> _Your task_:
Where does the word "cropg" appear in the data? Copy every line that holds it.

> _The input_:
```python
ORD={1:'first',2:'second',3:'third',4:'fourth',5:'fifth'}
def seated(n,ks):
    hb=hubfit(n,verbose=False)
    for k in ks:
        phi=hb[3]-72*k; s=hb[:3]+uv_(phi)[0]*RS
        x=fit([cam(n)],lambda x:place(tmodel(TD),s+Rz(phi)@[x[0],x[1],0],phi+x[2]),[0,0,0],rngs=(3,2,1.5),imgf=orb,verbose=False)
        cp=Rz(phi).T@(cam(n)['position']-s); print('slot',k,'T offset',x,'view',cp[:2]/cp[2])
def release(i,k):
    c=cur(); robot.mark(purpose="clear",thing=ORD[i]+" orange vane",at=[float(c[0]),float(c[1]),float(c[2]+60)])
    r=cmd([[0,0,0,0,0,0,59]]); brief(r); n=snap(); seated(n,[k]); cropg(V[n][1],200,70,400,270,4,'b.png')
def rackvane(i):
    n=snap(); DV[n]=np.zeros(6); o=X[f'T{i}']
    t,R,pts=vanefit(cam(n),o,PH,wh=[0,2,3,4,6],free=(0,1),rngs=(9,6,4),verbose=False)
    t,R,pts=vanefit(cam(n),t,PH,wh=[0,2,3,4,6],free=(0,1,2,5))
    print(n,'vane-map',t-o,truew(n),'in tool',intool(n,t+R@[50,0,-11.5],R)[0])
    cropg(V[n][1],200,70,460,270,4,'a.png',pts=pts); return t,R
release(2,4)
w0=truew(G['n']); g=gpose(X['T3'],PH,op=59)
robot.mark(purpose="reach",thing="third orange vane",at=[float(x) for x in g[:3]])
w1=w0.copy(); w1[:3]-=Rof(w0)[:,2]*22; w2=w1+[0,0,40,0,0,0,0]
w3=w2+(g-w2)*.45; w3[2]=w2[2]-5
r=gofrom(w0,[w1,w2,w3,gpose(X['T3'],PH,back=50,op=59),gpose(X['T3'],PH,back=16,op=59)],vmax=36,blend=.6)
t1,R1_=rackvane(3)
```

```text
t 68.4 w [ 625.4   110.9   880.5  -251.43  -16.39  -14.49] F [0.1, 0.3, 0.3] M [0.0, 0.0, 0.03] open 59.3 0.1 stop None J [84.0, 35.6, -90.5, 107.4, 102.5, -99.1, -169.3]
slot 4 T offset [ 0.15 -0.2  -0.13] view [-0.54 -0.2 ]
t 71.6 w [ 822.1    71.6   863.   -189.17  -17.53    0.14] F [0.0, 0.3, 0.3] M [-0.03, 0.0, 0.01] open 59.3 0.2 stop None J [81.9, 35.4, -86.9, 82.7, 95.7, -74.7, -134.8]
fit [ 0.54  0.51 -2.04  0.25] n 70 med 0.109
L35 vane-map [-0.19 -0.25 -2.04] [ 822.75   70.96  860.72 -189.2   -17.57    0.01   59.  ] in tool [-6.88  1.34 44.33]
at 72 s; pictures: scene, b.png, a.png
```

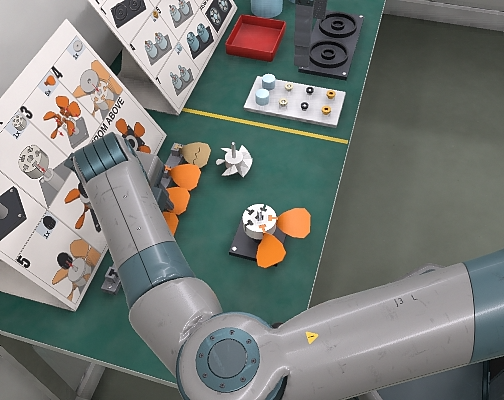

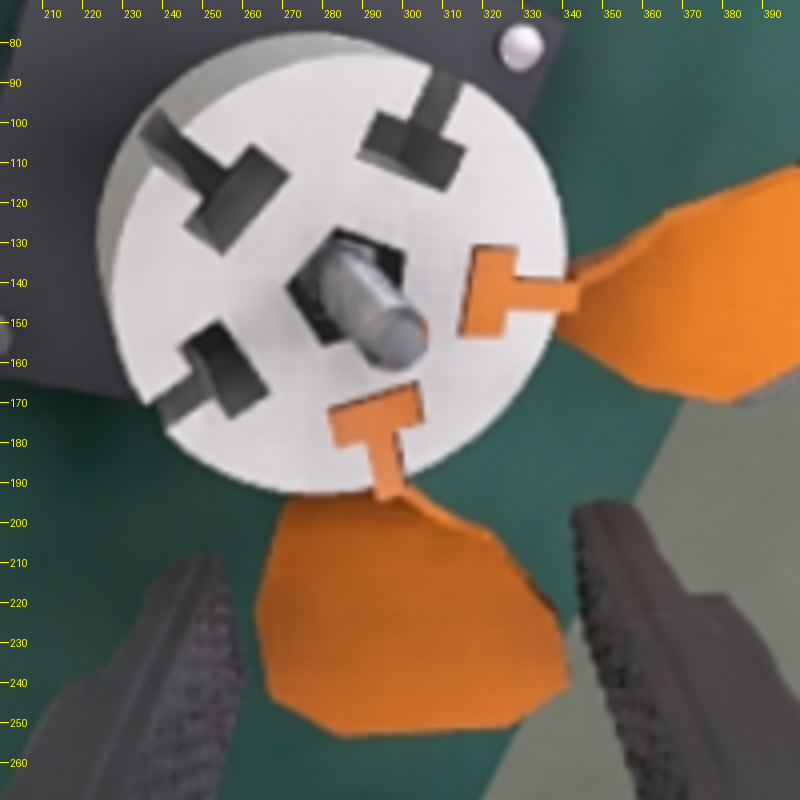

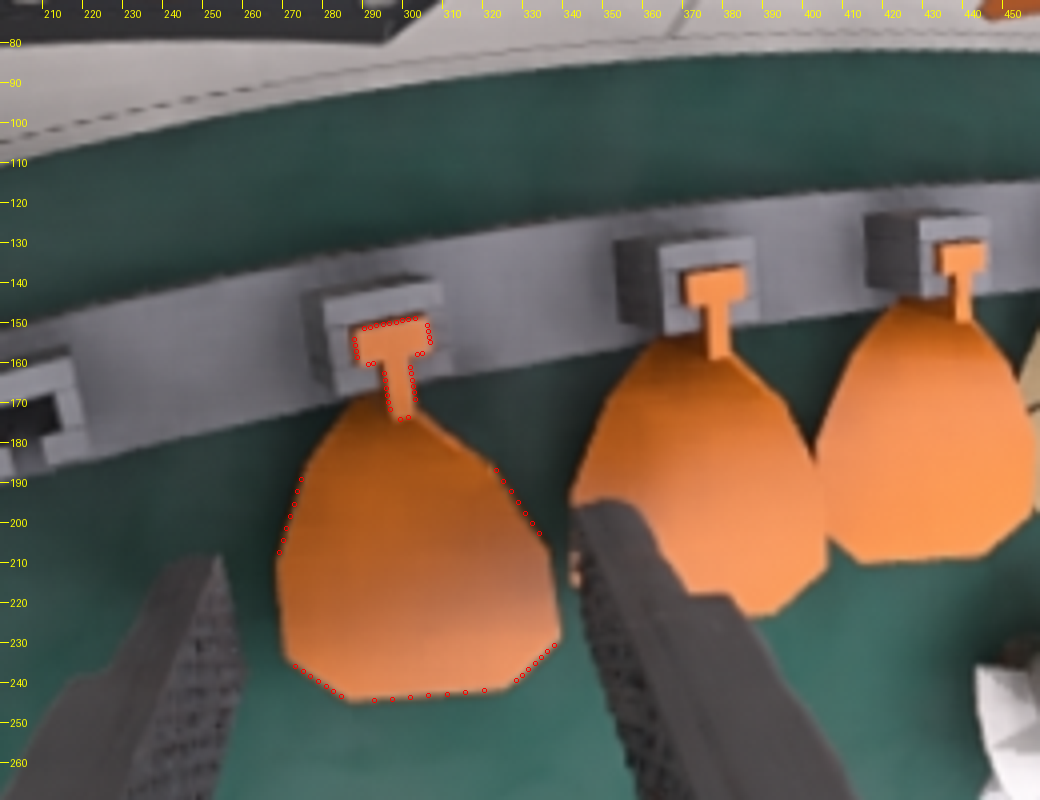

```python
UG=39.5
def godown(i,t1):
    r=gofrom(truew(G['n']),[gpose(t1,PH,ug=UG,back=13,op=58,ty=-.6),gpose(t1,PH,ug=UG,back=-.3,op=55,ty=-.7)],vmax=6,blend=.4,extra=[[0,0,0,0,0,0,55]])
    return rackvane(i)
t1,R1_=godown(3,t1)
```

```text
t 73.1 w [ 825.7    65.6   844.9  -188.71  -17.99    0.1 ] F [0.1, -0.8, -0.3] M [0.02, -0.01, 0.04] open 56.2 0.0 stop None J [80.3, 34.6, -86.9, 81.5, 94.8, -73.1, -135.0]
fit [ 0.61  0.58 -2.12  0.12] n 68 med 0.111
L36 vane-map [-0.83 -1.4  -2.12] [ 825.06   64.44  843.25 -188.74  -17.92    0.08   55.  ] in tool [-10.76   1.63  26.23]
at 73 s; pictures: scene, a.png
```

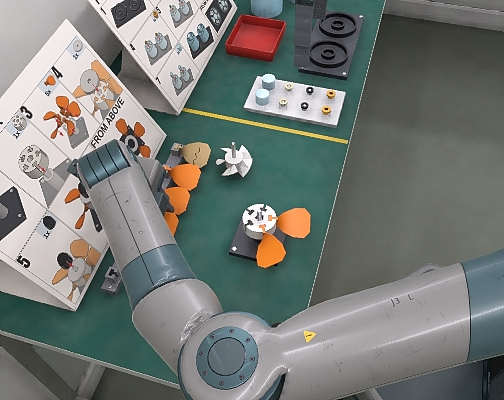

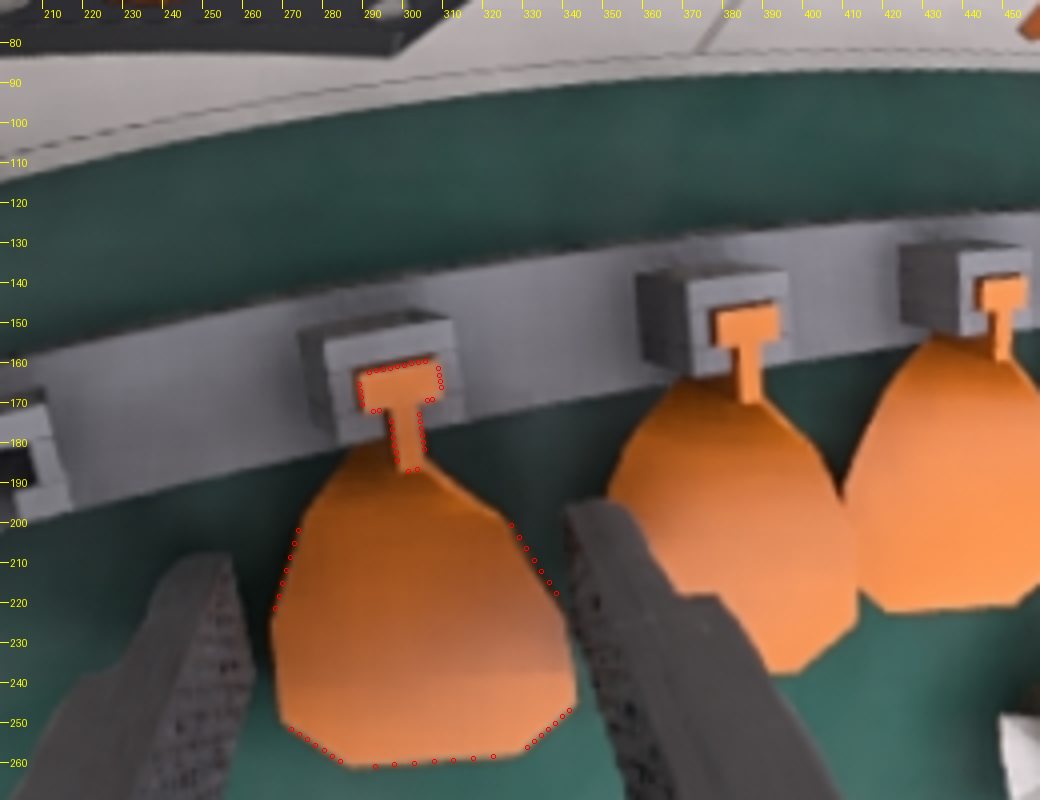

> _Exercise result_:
    r=cmd([[0,0,0,0,0,0,59]]); brief(r); n=snap(); seated(n,[k]); cropg(V[n][1],200,70,400,270,4,'b.png')
    cropg(V[n][1],200,70,460,270,4,'a.png',pts=pts); return t,R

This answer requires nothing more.